In my view, four things are left over. I'll share these in this and the next three posts.
The first thing that I think is left over is a vision of salvation as rescue.
The trouble with the "God loves you" and "Love Wins" formulations is that they boil down to "salvation as affection."
As I pointed out in the last post, "salvation as affection" is the problem at the heart of progressive Christianity's theology of the gospel. Because these same progressive Christians care massively, as they should, about social justice. And that commitment makes them see the world, as they should, in highly moralized terms. Oppression and injustice stand under the judgment of God, and the children of darkness are facing some eschatological hazard. Just read the Old Testament prophets.

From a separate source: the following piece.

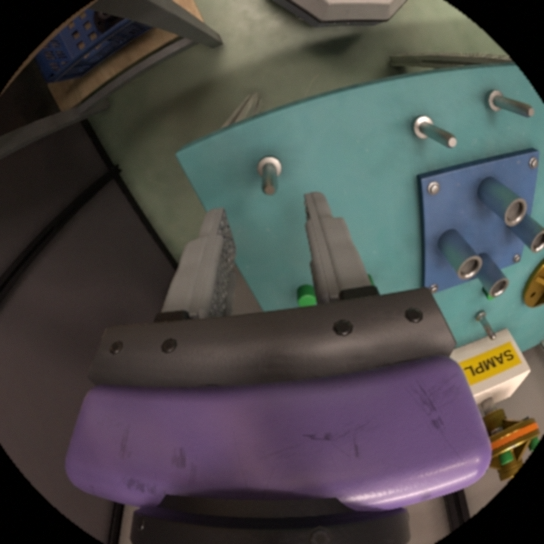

Trouble is, the Love Wins message from many progressive Christians--salvation as God's affection--has eschewed any notion that anyone faces any eschatological hazard. Expunging any hint of "sinners in the hands of an angry God" from the gospel proclamation is progressive Christianity 101.
Phrased differently, salvation as affection reduces the gospel to a therapeutic, feel good message of affirmation. Which is great, but if sin and evil really exist, which the progressive Christian has to admit given their social justice concerns, the gospel is more than affection and affirmation. The gospel is rescue.
Basically, yes, God loves the world. Agreed. That's totally true. But the world is also stuck. And that's what is missing from salvation as affection, any admission that we're stuck and in need of help. It's right there in John 3.16. For God so loved the world that he sent his only begotten son. God's love graciously initiates a rescue operation. Look also at Ephesians 2.4-5:
But God, being rich in mercy, because of the great love with which he loved us, even when we were dead in our trespasses, made us alive together with Christ—by grace you have been saved.
We were stuck, dead. And because of God's great love he made us alive with Christ, rescuing us from deadness. The gospel isn't a story about God's feelings toward us. The gospel is the story of God's actions toward us. The gospel is the story of the rescue operation.
(Of course, that's stated too sharply to make the point. The gospel is the story of both God's love and rescue.)
And if that's true, if the gospel is a story of a rescue operation, then the gospel presumes that we needed rescuing. We share the gospel because people are stuck.
So that's my first answer to the question about what is left over. If you subtract out God's affections from the gospel message, along with your values, morality and politics, what is left over? What's left over is the story of God's rescue operation. The story of how you are stuck and how God has come to set you free.